Drama Mamas: Letter-writers tell what happened next
Now that's drama. That part when Onyxia lays the smack down? Squee!
Anyway, here it is: the long-delayed (by me), greatly anticipated (also by me) results edition of Drama Mamas. Woohoo! We took the responses we've received from those we've given advice to over the recent months and compiled them here, with links to the appropriate columns.
There are other results from our advice that we know of but don't have permission to discuss in public here. For example, sometimes letter-writers will post in the comments with explanations, but they've chosen not to identify themselves -- so we're not outing them here.
But that doesn't mean we're hurting for responses. Join us after the break for results from some of the most controversial letters we've posted.
When a guildie does something abhorrent
Disturbed wrote in about an animal abandonment issue, causing a massive debate in the comments. Amazingly enough, this story has a happy ending.
Not much came of this at first; in fact, it felt much darker before the dawn.
I brought up the cat incident with the guild leader, but since the offending officer was a close gamer friend of his for years prior, he wasn't eager to "guild leader it up" and talk to him. A few weeks later, myself and another officer were accidentally given access to their "inner council forums" where there where multiple threads from "absent officers" (rank given for time put into the guild and past achievements, not actually doing anything to help keep the guild running currently) bitching about my SO and I.

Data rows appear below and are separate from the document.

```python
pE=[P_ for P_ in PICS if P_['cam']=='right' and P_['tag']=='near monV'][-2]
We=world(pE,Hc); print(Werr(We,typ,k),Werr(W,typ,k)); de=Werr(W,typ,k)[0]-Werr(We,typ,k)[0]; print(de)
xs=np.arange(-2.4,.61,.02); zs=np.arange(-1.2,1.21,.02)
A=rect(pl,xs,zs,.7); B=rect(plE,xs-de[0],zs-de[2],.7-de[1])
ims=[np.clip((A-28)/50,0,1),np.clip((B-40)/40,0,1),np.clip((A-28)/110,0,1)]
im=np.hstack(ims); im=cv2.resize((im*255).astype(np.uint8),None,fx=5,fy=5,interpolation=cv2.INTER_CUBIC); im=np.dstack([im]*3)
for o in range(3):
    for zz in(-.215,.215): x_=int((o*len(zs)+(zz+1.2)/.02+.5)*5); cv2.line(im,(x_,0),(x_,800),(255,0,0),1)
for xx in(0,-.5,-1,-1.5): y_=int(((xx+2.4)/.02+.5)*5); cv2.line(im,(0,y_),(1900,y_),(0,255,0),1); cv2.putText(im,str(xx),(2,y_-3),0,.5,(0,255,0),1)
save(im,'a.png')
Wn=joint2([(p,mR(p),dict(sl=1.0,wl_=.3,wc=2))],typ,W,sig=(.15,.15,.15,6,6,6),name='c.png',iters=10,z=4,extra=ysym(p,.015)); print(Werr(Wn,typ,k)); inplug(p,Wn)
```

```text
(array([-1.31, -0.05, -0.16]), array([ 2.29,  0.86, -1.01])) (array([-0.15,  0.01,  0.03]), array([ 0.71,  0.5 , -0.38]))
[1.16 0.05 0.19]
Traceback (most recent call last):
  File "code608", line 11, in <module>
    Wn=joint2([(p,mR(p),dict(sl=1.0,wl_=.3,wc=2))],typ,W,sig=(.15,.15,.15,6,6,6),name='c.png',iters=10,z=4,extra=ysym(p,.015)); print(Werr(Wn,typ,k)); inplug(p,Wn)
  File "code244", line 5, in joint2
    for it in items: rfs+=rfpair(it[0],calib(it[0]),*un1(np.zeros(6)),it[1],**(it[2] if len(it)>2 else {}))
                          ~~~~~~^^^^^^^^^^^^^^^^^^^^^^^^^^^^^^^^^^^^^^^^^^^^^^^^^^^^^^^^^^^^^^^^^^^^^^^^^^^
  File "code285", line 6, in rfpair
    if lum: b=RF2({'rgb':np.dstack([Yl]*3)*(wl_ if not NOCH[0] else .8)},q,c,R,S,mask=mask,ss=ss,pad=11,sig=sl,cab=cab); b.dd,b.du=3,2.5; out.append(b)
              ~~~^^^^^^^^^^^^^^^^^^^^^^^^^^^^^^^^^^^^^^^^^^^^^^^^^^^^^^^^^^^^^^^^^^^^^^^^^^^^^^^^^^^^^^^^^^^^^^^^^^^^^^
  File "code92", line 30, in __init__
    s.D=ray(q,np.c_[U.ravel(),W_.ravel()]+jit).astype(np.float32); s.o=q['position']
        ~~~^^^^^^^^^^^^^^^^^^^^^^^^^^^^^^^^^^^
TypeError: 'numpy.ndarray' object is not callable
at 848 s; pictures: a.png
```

I was called a number of names, most notably a "feminazi dyke," which is the de facto insult for any woman who stands up for herself, I think, and calling my SO a few ugly names as well. All of this seemed to spawn from the cat incident and another incident a week later where I asked the guild to "cool it" in regards to hitting on another girl in Ventrilo for the entirety of a bad raid.
He nor I were particularly happy about the forum posts, but long story short: He talked with the guild leader about the whole thing and we were begged not to leave the guild (I am one of the best-geared tanks, and he has a strong healer as well as one of the most competent warlocks). Some apologies came from the sexual harassment incident but nothing from "I abandoned my cat guy."
We stayed in the guild (reluctantly on my part), and things turned around almost immediately. The absent officers started showing more respect and less "we're better than new recruits" attitude toward non-officer guildies. These same officers started actually being nice to my SO and I and taking our suggestions seriously instead of assuming that everything we did was a form of usurping their "power." Raid attendance picked up tenfold, and we actually started progressing again.
Oddly enough, on Halloween night, the cat-abandoner said, in a weird, forced sort of way, that he took the cat back in. I didn't press for the whole story, but from what he offered -- awkwardly inserted into the conversation over Ventrilo about the holiday and its significance to us -- was that he found the cat, apparently victimized by local teens, and took him back into his house where he helped it recover and has "taken steps" (neuter?) to help him adjust into home life.
I'm still a little gun-shy with the guild, but things have turned out for the better so far. As angry and spiteful as I can be (gotta work on that), I don't want to punish the whole guild by removing my tank to prove a point. As long as the officers stay grounded and cat-guy keeps oddly inserting out-of-place positive comments about his animal, I'll be happy.
Transgender bullying
When Gender Reroller wrote in, I spent half the day doing nothing but monitoring the comments. I was very proud of the positive reaction both in the comments and in emails we received afterward that expressed support for Gender Reroller in private. Afterward, we heard back from a guild officer in the <Spreading Taint>.
I'm not someone whose advice you answered in the column, but I am an officer in the <Spreading Taint> on Proudmoore, the largest LGBT guild in WoW (and the second-largest guild overall on NA servers). I just wanted to let you know that as a result of your advice to the transgender gamer a few columns ago, we received a number of applications from trans players and other members of the LGBT community who were eager to find an LGBT-friendly WoW home. We have three transgender players in our officer corps and were very happy to have more trans players applying to our diverse and growing guild. Thanks very much for the shout-out!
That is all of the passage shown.